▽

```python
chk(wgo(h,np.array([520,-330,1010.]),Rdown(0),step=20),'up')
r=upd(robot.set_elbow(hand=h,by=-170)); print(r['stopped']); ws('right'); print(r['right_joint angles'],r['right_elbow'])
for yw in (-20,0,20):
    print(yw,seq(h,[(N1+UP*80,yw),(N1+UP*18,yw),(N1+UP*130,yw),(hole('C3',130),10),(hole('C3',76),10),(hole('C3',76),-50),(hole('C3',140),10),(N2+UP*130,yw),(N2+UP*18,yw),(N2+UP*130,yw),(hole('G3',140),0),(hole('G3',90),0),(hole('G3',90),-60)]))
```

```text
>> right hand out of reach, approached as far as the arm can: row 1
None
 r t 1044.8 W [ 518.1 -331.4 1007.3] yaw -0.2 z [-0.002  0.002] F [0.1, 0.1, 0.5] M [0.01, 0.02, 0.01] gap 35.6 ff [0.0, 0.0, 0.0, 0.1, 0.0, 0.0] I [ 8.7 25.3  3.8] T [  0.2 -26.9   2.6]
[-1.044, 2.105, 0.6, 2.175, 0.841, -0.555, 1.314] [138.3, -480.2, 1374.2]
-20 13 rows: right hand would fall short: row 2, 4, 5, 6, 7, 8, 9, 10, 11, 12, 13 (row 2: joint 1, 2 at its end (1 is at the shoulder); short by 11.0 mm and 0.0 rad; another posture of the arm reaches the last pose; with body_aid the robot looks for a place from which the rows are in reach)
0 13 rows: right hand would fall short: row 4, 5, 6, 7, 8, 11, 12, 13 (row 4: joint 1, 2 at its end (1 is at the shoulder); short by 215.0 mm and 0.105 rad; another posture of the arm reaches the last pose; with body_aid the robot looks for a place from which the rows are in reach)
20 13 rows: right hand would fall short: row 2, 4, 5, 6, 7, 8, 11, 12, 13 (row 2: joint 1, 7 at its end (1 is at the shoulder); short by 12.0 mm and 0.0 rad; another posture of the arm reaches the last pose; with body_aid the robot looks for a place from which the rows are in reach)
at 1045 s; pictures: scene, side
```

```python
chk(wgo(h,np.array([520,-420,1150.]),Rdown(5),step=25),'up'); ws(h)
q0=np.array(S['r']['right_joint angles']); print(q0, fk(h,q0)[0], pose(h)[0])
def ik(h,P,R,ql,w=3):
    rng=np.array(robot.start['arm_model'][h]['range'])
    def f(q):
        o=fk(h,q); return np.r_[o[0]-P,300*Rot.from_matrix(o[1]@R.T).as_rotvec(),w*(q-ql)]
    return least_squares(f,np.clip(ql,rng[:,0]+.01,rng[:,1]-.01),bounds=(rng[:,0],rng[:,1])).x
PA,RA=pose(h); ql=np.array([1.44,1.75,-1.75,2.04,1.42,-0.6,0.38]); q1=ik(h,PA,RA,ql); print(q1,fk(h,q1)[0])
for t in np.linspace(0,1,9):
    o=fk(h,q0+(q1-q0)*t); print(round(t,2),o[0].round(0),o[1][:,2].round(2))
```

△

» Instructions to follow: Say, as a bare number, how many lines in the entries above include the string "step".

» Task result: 2